О ране в спину, нанесённую Томом - Волдемортом, вселившем в него вместе с холодным железом кинжала и злейшую магию, он толком и не помнил. Хотя и это было чрезвычайно странно для полукровки. Ещё бы, за избавление от проклятия и вправду пришлось заплатить высочайшую цену, потеряв всю красоту лица и тела из-за неумелого обращения со Стихиями. В памяти всплывало что-то вроде ощущения ноющей боли в шве на спине, да вот откуда он взялся-то? Все Снепиусы вернулись без единой раны.
Было ещё в самых глубинах памяти, как на дне бочки - какое противное слово, но слово как слово, так почему? - странное, верно, во сне пришедшее, чувство полёта. Хотя… Тот полёт казался ему таковым явственным, словно не во сне происходил, а, напротив, находился в то время Квотриус в полном рассудке.

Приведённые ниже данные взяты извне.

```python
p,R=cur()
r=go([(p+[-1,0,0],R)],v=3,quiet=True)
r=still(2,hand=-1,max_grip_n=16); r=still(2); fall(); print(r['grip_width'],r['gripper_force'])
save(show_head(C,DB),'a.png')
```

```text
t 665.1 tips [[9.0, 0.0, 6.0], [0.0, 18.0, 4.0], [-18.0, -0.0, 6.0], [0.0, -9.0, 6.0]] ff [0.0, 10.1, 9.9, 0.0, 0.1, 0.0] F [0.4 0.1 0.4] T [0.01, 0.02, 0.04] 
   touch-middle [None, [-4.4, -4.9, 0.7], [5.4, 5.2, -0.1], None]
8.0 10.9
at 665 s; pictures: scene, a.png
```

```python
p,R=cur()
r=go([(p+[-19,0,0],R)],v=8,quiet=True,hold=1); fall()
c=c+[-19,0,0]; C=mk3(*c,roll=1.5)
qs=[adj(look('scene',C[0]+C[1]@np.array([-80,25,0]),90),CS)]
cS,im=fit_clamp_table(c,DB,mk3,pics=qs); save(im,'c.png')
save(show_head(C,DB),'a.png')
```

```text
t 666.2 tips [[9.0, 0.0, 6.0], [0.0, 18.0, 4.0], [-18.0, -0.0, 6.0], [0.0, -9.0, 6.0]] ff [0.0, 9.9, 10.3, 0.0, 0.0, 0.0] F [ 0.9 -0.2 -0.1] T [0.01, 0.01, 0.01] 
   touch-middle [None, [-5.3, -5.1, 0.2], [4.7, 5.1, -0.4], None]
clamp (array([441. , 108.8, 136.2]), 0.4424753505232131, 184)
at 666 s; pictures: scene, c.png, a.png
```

Только рассудок этот, кажется, совсем задурил, иногда бывает то так весело, что весь мир любишь и смеяться хочется безудержно, нет, даже хохотать без причин. То внезапно станет так печально, что ему, мужчине, всаднику, хотелось уткнуться в подголовный валик и пролежать так, повернувшись к стенке лицом, бессмысленно и почти бездумно, не имея никакого аппетита, рассматривать часть потолка и прекрасного Морфеуса, молясь ему, дабы дал спокойно уснуть полукровке и не просыпаться боле никогда. И эти состояния жажды жизни и желания смертельного угасания менялись за время, начавшееся ещё в походе на обратном пути в дом Господина Северуса, когда тот ласково и нежно обнимал его, Квотриуса, а тому было бы только тепло, не больше. Кажется, кажется тогда вовсю шли поздние обычные дожди месяца девятого, столь непостоянного, в который лето сменяется короткой осенью, а может, это были уже календы месяца десятого. Всё остальное словно бы отдалялось и отдалялось от сознания Квотриуса, дистанцировалось, отгораживаясь глухой, непробиваемой стеною безразличия и ноющего ощущения где-то в груди. Так, не касались его сознания никакие душевные - да даже физические! - сильные страдания и голод высокорожденного брата, до такой степени самому Квотриусу хотелось, дабы оставили его одного в походном шатре и уехали все вместе со своими богатствами, да и сводный, внезапно опротивевший брат бы уехал тоже вместе со счастливчиками, коих не гложут… Как же это выразить?.. А-а, сны о чём-то большем, желанном, всеобъемлющем, бесконечном и безначальном, вечном, как сама Смерть, которой он желал всё больше. Но отчего пришла эта жажда и к чему привела?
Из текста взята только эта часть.